In explaining the drop, Tony Plath, UNC-Charlotte associate professor of finance and originator of the Barometer’s methodology, pointed to several economic trends, including a rising level of general unemployment in the North Carolina/South Carolina region, rising interest rates and increased interest rate volatility, and reduced heavy equipment purchases and rentals by area contractors.
These factors all contributed to the 27.9-percent drop in the quantitative component of the Barometer, contrasting with a much less severe decline in the Barometer’s qualitative component. On the qualitative side, contractor perceptions of economic strength in the two-state region fell only 4 percent in the first quarter, while managers within allied firms reported a 7.2-percent drop in business confidence.
According to Plath, the central contractor concern that springs from the Barometer’s deterioration is whether the rising rate of unemployment observed across the Carolinas is occurring inside or outside the construction industry. “While we’re seeing an increase in the general level of Carolinas unemployment, this increase does not appear to be showing up in the construction industry, where labor conditions remain very tight,” said Plath. He said the increase in general unemployment may spell relief down the road for area contractors, because an increase in general unemployment will hold down some of the upward pressure on construction wages, particularly for unskilled workers.
Plath explained that contractor-panelists reported almost no change in hourly labor costs in the first quarter, and they expected little change in labor costs over the course of the coming quarter. Contractor worry is centered exclusively on the increased difficulty they face in hiring skilled labor, and the perception that this difficulty will grow stronger in coming months — not on the possibility of wage inflation.
Concerning the drop in heavy equipment acquisitions and rentals by contractors that the Barometer reports, Plath suggested that higher interest rates — coupled with the slow winter-season demand for equipment purchases and rentals — explain this statistic. While the spring construction season will bring some improvement to heavy equipment purchases and sales, higher interest rates should cause this value to remain below average throughout the remainder of the year.

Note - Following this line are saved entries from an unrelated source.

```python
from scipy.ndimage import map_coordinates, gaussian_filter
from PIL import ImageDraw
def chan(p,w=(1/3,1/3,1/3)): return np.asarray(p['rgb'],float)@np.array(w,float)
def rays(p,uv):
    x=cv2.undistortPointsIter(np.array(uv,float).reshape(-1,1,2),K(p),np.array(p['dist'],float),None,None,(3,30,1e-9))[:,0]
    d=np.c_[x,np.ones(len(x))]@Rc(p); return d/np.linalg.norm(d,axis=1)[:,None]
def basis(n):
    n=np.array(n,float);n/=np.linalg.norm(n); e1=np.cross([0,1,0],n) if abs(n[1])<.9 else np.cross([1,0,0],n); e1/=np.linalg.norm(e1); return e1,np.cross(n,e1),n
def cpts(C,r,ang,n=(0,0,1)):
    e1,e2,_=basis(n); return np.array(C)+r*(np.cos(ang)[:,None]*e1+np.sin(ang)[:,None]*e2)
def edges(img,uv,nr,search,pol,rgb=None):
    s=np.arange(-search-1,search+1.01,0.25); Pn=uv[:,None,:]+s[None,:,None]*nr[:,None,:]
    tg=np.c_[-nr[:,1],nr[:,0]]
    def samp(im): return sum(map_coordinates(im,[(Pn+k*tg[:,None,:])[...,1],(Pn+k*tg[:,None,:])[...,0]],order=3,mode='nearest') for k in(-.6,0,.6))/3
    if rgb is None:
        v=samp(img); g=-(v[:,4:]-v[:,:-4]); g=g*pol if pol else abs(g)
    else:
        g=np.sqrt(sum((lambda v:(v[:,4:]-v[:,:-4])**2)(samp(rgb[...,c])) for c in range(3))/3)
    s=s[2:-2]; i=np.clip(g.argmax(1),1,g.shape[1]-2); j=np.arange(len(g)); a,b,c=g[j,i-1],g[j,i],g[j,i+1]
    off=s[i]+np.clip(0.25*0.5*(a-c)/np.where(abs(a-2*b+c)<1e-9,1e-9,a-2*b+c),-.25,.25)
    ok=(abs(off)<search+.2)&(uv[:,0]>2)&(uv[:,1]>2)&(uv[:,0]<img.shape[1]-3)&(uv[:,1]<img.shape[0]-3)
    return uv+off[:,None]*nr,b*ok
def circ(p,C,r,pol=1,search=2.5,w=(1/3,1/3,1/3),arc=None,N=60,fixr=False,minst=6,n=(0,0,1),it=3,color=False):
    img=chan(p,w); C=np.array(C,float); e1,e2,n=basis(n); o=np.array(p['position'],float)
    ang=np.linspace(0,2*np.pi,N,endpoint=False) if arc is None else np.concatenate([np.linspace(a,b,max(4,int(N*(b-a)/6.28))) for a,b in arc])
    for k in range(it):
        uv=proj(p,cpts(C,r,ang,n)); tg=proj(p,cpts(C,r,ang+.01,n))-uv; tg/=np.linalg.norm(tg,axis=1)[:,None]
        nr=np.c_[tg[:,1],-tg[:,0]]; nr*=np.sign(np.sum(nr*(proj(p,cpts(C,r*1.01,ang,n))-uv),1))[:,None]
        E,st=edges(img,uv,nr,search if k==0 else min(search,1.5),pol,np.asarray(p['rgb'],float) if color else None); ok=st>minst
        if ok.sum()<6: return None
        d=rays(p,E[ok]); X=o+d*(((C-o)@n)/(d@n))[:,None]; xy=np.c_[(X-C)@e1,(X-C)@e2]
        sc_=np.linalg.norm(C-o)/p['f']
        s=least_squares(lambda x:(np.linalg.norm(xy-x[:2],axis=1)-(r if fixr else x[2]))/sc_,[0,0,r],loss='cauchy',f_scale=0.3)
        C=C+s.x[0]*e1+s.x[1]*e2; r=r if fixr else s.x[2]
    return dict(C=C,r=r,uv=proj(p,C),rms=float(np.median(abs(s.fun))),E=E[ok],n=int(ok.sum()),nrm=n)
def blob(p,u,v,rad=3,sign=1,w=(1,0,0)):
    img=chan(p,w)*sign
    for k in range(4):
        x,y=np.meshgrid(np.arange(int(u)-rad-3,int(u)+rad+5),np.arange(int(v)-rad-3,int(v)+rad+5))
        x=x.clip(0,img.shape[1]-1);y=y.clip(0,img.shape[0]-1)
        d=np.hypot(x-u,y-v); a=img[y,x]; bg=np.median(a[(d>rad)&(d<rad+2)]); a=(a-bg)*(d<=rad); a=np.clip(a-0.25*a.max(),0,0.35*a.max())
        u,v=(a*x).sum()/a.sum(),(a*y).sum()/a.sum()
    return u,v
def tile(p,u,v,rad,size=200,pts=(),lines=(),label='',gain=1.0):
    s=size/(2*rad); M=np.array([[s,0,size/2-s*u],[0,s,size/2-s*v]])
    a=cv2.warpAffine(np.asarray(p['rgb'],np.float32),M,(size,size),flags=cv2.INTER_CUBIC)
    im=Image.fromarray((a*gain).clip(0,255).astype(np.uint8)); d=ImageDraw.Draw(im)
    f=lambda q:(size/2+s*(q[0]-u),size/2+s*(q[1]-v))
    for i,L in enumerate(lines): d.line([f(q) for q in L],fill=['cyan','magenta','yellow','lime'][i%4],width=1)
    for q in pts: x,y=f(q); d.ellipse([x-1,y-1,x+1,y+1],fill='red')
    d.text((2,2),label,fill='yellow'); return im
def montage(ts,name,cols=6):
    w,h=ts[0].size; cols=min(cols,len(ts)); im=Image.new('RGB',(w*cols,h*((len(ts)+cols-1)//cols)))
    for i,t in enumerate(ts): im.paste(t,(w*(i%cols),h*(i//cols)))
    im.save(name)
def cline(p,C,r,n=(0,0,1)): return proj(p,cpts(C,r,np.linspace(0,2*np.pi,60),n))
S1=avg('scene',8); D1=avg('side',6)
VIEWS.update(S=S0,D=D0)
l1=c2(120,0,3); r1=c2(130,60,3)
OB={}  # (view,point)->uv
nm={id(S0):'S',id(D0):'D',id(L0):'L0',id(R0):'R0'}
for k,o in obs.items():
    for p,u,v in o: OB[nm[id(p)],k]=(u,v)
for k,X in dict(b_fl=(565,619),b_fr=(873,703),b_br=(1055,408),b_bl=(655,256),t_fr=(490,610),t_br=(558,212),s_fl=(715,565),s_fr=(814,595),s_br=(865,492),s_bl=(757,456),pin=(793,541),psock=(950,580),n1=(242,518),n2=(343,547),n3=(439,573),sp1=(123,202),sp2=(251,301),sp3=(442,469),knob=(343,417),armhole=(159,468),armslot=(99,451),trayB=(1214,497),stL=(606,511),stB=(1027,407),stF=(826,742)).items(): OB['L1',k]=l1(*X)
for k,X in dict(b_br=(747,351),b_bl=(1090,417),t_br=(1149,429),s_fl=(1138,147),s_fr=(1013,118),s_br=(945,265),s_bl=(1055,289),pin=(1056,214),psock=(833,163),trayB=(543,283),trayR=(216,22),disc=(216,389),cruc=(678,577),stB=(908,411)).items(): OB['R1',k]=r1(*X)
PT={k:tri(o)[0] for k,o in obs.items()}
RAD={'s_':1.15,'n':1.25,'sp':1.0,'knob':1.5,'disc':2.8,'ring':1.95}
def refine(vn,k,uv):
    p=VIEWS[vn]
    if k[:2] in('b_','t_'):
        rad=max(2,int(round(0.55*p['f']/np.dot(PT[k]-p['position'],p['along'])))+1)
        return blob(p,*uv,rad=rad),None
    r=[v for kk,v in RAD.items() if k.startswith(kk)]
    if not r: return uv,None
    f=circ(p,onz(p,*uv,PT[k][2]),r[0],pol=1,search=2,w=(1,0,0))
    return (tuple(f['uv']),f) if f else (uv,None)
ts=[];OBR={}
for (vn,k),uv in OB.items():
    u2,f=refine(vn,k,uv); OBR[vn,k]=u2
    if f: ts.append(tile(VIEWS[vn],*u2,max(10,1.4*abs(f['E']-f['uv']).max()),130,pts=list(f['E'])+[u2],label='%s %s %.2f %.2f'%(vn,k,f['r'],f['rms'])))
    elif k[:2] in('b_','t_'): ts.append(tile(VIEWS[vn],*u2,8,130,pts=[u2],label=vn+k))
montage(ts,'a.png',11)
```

Survey panelists reported that they expect slower economic growth in coming months, and expressed less interest in making major expenditures for equipment and inventory. This trend is largely attributable to rising bank financing costs, tighter lending terms, and a general slow-down in the rate of economic activity within the Carolinas region.
In summary, Plath stated that, “Contractors in the two-state region can expect the weakening in general business conditions to continue over much of the next year,” and that this trend “isn’t necessarily bad news.” Across the board, the silver lining in slower economic growth for the construction industry is “much less inflationary pressure, with overall costs not likely to increase in the near term, and far fewer supply-chain disruptions. It appears that the Fed’s tightening of monetary growth is having the intended effects of slowing economic activity and limiting the acceleration of price inflation in the economy,” said Plath.